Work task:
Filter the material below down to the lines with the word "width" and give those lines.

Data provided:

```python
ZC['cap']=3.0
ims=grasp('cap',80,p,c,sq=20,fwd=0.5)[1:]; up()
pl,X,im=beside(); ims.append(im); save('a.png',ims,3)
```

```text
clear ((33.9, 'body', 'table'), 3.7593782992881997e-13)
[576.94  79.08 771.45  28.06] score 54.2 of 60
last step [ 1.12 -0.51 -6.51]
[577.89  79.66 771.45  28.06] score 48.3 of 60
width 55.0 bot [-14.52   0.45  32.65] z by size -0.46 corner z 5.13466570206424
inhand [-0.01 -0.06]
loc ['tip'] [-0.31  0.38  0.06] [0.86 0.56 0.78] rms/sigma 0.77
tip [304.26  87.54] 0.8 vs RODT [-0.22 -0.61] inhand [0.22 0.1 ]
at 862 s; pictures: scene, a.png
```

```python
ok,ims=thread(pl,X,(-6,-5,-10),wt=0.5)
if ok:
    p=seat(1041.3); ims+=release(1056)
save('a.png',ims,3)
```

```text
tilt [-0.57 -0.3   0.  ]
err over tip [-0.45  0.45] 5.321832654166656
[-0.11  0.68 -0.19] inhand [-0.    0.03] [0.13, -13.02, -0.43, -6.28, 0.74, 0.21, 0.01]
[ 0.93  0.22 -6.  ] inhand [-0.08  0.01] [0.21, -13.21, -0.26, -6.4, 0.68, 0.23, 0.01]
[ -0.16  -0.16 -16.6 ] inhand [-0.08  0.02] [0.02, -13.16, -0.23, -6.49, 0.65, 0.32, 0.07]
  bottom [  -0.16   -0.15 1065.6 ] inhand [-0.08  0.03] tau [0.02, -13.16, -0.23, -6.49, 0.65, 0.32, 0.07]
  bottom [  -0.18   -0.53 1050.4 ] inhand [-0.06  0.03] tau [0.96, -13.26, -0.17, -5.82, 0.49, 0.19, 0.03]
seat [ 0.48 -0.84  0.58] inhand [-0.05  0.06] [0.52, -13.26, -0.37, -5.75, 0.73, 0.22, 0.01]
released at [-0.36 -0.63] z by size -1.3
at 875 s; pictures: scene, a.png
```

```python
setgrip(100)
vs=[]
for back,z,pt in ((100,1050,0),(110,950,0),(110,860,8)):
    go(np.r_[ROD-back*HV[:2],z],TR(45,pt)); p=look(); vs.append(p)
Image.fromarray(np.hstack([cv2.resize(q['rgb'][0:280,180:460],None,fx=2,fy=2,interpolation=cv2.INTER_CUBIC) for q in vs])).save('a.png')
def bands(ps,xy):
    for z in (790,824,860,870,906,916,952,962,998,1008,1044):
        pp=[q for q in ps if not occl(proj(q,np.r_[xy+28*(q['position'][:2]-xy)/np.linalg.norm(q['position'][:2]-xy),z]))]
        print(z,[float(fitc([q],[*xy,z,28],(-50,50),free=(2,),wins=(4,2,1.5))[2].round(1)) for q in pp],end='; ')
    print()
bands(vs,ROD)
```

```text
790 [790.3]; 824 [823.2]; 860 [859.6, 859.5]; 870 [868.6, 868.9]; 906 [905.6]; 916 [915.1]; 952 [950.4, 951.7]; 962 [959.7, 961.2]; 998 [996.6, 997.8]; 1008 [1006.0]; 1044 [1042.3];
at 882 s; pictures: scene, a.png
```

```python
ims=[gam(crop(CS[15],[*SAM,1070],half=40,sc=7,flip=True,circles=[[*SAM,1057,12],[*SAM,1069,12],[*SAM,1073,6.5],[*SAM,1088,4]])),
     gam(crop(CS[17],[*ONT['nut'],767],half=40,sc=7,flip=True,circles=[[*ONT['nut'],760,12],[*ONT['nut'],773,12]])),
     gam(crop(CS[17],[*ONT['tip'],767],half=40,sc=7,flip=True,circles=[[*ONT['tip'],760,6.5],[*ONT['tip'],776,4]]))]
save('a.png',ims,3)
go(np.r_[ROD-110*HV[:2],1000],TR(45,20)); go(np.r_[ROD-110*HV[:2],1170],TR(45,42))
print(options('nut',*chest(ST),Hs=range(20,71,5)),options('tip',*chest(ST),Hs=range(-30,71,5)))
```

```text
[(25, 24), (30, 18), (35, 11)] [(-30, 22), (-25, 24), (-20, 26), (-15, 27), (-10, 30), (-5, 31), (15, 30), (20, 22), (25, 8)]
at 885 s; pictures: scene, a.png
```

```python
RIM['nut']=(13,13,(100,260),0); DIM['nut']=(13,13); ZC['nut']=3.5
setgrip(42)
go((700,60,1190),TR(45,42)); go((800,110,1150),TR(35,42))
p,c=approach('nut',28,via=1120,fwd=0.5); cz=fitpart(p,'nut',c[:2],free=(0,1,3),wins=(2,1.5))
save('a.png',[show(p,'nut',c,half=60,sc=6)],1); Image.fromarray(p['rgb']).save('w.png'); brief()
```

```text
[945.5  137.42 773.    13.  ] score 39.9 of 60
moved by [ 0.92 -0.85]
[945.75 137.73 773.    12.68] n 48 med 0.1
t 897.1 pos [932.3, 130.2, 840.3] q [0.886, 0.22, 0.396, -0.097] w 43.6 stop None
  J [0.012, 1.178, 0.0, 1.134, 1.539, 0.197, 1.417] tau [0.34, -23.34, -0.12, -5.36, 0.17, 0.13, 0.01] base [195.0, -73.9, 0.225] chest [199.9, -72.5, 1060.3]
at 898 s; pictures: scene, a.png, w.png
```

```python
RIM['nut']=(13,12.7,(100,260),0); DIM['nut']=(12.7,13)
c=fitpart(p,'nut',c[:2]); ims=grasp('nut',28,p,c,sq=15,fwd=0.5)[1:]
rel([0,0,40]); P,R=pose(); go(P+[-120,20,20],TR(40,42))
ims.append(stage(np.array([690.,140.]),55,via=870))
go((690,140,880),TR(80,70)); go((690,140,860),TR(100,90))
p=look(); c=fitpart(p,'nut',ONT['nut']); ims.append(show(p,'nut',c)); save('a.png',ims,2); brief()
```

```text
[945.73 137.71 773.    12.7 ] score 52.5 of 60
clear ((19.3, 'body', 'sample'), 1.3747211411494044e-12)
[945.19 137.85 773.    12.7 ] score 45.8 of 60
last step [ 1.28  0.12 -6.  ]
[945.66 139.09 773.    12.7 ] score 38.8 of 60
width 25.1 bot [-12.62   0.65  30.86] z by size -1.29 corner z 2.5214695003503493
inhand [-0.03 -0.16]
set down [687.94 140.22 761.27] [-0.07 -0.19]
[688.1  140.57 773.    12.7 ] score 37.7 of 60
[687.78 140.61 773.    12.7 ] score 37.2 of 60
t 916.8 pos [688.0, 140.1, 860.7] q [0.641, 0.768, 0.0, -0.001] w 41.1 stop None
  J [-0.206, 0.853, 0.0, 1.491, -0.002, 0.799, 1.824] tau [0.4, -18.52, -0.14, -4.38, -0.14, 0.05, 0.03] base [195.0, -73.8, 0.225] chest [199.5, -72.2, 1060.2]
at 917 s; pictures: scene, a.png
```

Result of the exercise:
width 55.0 bot [-14.52   0.45  32.65] z by size -0.46 corner z 5.13466570206424
width 25.1 bot [-12.62   0.65  30.86] z by size -1.29 corner z 2.5214695003503493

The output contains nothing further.